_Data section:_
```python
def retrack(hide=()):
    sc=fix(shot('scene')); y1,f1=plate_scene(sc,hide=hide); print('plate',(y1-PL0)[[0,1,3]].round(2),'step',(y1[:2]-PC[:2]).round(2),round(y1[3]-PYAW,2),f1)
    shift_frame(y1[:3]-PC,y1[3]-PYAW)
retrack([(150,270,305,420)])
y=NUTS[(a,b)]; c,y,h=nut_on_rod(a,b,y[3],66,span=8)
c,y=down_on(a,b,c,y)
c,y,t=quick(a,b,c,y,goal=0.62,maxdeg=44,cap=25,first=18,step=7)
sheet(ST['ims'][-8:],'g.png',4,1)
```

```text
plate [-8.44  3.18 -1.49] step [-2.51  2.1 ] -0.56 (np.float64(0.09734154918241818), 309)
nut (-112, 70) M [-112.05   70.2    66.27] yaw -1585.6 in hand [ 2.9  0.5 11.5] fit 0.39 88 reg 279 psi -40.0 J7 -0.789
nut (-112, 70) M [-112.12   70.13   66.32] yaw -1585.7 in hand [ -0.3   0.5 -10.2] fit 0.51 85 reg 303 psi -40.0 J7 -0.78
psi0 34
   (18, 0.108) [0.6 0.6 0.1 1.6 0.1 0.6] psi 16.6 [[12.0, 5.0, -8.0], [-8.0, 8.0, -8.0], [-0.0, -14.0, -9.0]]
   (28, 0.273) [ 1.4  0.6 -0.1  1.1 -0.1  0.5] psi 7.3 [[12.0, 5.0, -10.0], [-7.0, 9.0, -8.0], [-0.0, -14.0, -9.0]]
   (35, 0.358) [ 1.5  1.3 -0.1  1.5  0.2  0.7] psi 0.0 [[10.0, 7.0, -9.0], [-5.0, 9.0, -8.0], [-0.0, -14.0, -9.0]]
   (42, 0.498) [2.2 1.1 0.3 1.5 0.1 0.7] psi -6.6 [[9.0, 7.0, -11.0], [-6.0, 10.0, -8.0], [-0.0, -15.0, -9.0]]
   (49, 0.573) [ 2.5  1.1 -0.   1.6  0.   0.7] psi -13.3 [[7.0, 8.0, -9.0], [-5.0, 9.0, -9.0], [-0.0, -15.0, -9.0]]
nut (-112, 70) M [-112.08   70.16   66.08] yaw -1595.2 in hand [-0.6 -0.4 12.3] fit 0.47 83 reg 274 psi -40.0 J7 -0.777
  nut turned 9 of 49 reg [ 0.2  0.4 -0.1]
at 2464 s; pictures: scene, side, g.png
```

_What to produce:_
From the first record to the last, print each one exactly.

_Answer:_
```python
def retrack(hide=()):
    sc=fix(shot('scene')); y1,f1=plate_scene(sc,hide=hide); print('plate',(y1-PL0)[[0,1,3]].round(2),'step',(y1[:2]-PC[:2]).round(2),round(y1[3]-PYAW,2),f1)
    shift_frame(y1[:3]-PC,y1[3]-PYAW)
retrack([(150,270,305,420)])
y=NUTS[(a,b)]; c,y,h=nut_on_rod(a,b,y[3],66,span=8)
c,y=down_on(a,b,c,y)
c,y,t=quick(a,b,c,y,goal=0.62,maxdeg=44,cap=25,first=18,step=7)
sheet(ST['ims'][-8:],'g.png',4,1)
```

```text
plate [-8.44  3.18 -1.49] step [-2.51  2.1 ] -0.56 (np.float64(0.09734154918241818), 309)
nut (-112, 70) M [-112.05   70.2    66.27] yaw -1585.6 in hand [ 2.9  0.5 11.5] fit 0.39 88 reg 279 psi -40.0 J7 -0.789
nut (-112, 70) M [-112.12   70.13   66.32] yaw -1585.7 in hand [ -0.3   0.5 -10.2] fit 0.51 85 reg 303 psi -40.0 J7 -0.78
psi0 34
   (18, 0.108) [0.6 0.6 0.1 1.6 0.1 0.6] psi 16.6 [[12.0, 5.0, -8.0], [-8.0, 8.0, -8.0], [-0.0, -14.0, -9.0]]
   (28, 0.273) [ 1.4  0.6 -0.1  1.1 -0.1  0.5] psi 7.3 [[12.0, 5.0, -10.0], [-7.0, 9.0, -8.0], [-0.0, -14.0, -9.0]]
   (35, 0.358) [ 1.5  1.3 -0.1  1.5  0.2  0.7] psi 0.0 [[10.0, 7.0, -9.0], [-5.0, 9.0, -8.0], [-0.0, -14.0, -9.0]]
   (42, 0.498) [2.2 1.1 0.3 1.5 0.1 0.7] psi -6.6 [[9.0, 7.0, -11.0], [-6.0, 10.0, -8.0], [-0.0, -15.0, -9.0]]
   (49, 0.573) [ 2.5  1.1 -0.   1.6  0.   0.7] psi -13.3 [[7.0, 8.0, -9.0], [-5.0, 9.0, -9.0], [-0.0, -15.0, -9.0]]
nut (-112, 70) M [-112.08   70.16   66.08] yaw -1595.2 in hand [-0.6 -0.4 12.3] fit 0.47 83 reg 274 psi -40.0 J7 -0.777
  nut turned 9 of 49 reg [ 0.2  0.4 -0.1]
at 2464 s; pictures: scene, side, g.png
```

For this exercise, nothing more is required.